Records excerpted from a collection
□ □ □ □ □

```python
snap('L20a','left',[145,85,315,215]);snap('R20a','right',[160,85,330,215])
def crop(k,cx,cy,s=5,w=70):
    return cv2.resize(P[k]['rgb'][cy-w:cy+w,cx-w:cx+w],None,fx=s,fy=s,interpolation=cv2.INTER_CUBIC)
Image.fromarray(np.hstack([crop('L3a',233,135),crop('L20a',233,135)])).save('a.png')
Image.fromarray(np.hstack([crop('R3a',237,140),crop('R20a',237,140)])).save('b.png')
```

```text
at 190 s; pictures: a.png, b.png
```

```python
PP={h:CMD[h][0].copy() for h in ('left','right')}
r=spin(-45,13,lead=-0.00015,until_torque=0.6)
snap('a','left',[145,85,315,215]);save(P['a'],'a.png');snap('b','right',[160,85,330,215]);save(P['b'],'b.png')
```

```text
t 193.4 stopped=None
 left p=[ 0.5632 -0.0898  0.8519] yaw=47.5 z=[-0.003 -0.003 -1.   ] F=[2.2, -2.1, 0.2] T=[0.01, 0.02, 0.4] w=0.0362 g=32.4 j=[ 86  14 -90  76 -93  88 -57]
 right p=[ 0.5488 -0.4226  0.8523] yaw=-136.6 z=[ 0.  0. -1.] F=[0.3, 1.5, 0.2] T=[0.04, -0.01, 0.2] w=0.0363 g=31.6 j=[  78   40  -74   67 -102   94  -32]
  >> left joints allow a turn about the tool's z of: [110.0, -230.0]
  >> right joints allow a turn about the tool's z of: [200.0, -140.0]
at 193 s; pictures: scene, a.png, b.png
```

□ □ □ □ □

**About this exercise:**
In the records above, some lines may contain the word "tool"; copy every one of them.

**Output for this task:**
  >> left joints allow a turn about the tool's z of: [110.0, -230.0]
  >> right joints allow a turn about the tool's z of: [200.0, -140.0]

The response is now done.